Het is olieverf op doek, met een afmeting van 91 x 70,5 cm (35,8 x 27,7"). Het stuk is een weerspiegeling van het leven van de kunstenaar en toont verschillende afbeeldingen die voortkomen uit grijs badwater, waaronder haar benen en voeten zichtbaar zijn. Wat de Water Gave Me werd afgebeeld in Kahlo's eerste solotentoonstelling in de Julien Levy Gallery in New York City in 1938.

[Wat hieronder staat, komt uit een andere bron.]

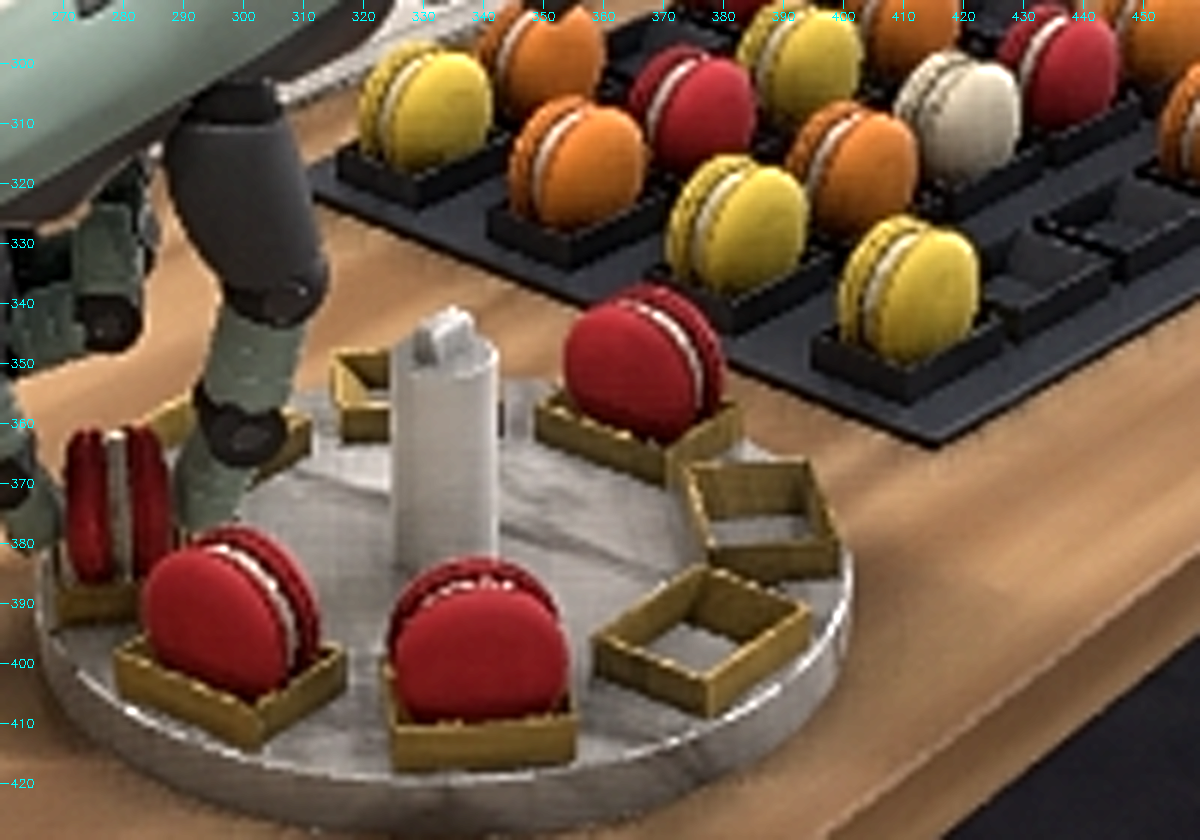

In een gesprek met Levy zei ze dat het schilderij een beeld was van het verstrijken van de tijd, een weerspiegeling van kinderspelletjes in de badkuip en de verdriet om wat haar in de loop van haar leven was overkomen. Hoewel ze vaak als een surrealist werd beschouwd, verwierp Kahlo zelf deze beschrijving en zei: "Ze dachten dat ik een surrealist was, maar dat was ik niet.
Ik heb nooit dromen geschilderd. Ik schilderde mijn eigen werkelijkheid."
De kenmerkende stijl van Kahlo is herkenbaar in dit werk. Echter, in tegenstelling tot veel van haar andere schilderijen, is er geen centrale focus op het beeld. De duidelijk gedefinieerde beeldtaal contrasteert met de verspreide compositie van de elementen.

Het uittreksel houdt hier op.